Many people say authorities do such a poor job with incarceration that we should just do less of it, says Loeffler, who provides an overview of the research in the 2022 Annual Review of Criminology.

“An even better policy would be, can we use less of it, but when we do use it, can we do it differently?”

The United States began sending dramatically more people to jail and prison in the 1970s with an expectation that it would reduce crime. But crime rates didn’t begin falling until after 1990. Even after crime rates began to drop, incarceration rates continued to climb.

The theory that time behind bars will deter crime has its roots in the 18th century, when Italian jurist Cesare Beccaria and English criminologist Jeremy Bentham developed the idea of the rational criminal. They argued that all criminals are logical – that they analyse the costs and benefits of committing a crime and proceed only if there’s a net gain.

If punishments are swift, certain and proportional to the offence, they theorised, would-be criminals will conclude that crime doesn’t pay.

Beccaria’s and Bentham’s ideas fell out of favour by the second half of the 19th century, but were revived in the late 1960s by American economist Gary Becker. Becker’s work came as the United States was experiencing a massive crime wave, with violent crime in particular rising 126 per cent in just one decade.

The theory of the rational criminal suggested a solution, and helped to spur the “tough on crime” policies of the 1970s and 1980s that spawned a dramatic increase in the number of people serving time in US jails and prisons.

Yet there were already some hints that jail and prison might not deter crime. In the 1930s, observations by sociologist Clifford R. Shaw suggested that bringing criminals together could promote bad behaviour among troubled people leading to more crime rather than less. He wrote of prison as a “house of corruption” in which criminals might learn new techniques from each other. The work of other scholars in the 1950s and 1960s heightened this concern.
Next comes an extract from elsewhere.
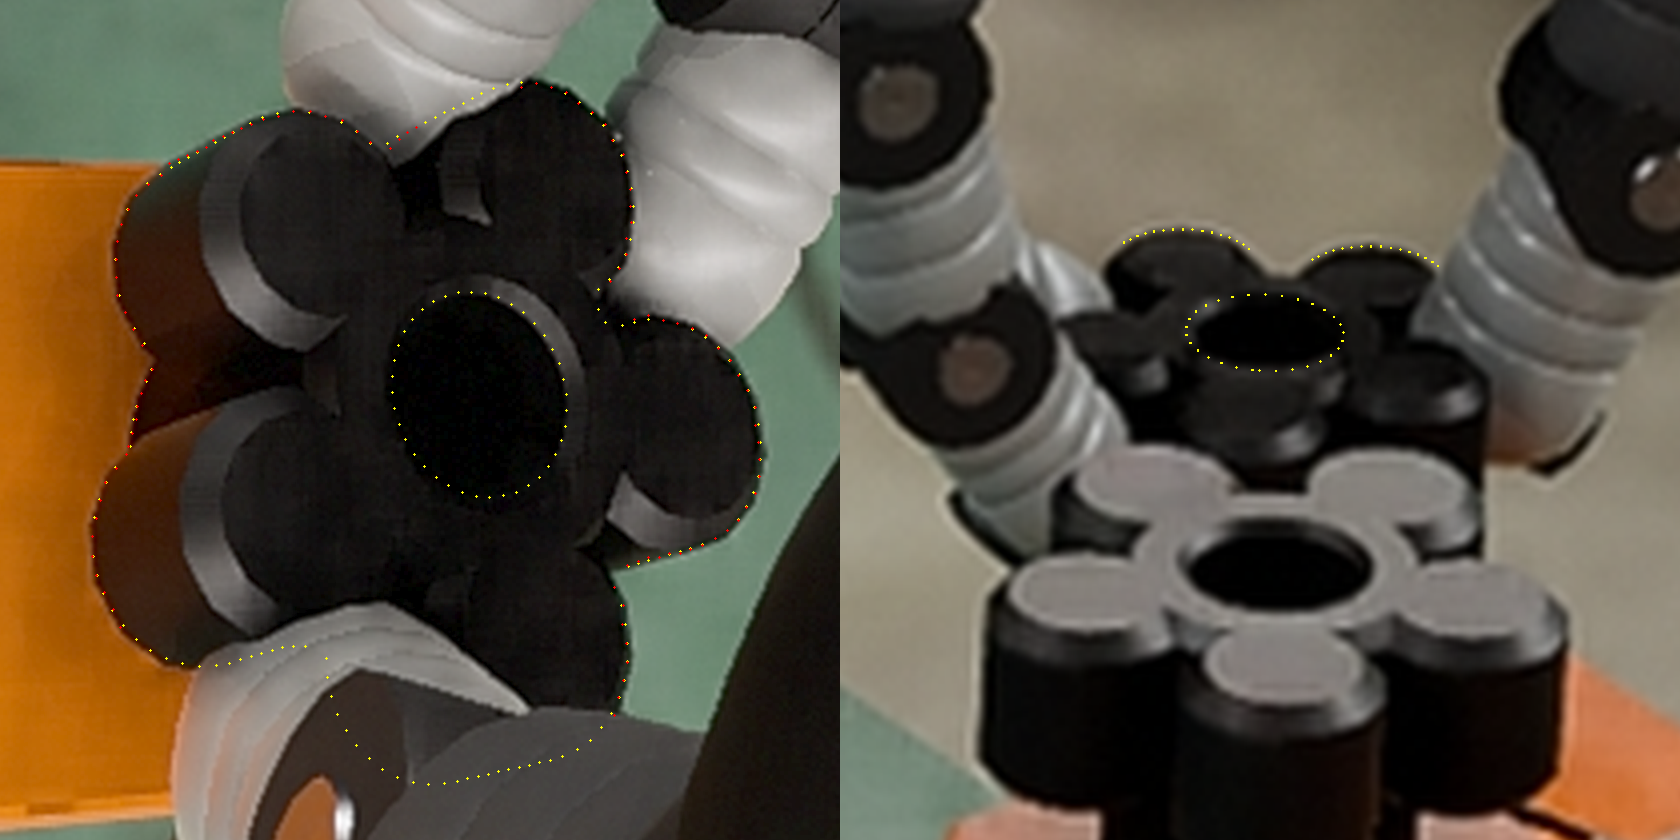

Today, a large body of research backs those early observations, concluding that jail time doesn’t discourage criminals from future crime.

In 2015, for example, an analysis by Swiss researchers looked at 14 studies that compared what happened when criminals were put behind bars to what happened when they were given some other sentence, such as probation or electronic monitoring, that allowed them to stay out of jail or prison. The researchers found that crime rates were just as high for people who’d spent time behind bars as for those who hadn’t.

In 2021, a much larger analysis of 116 studies reached a similar conclusion: Spending time behind bars either didn’t affect a person’s future crime risk or slightly increased it, compared with people who received a sentence that didn’t involve imprisonment.

That finding held true for men and women, young people and adults, people who served time in county jails and those housed in state prisons. In no situation did time behind bars reduce a criminal’s risk of future crime, Damon Petrich of the University of Cincinnati reported in the journal Crime and Justice.

It’s possible, of course, that the people who are sentenced to serve time are more likely to commit crime in the first place – in other words, maybe they get put behind bars precisely because judges recognize that they are a crime risk.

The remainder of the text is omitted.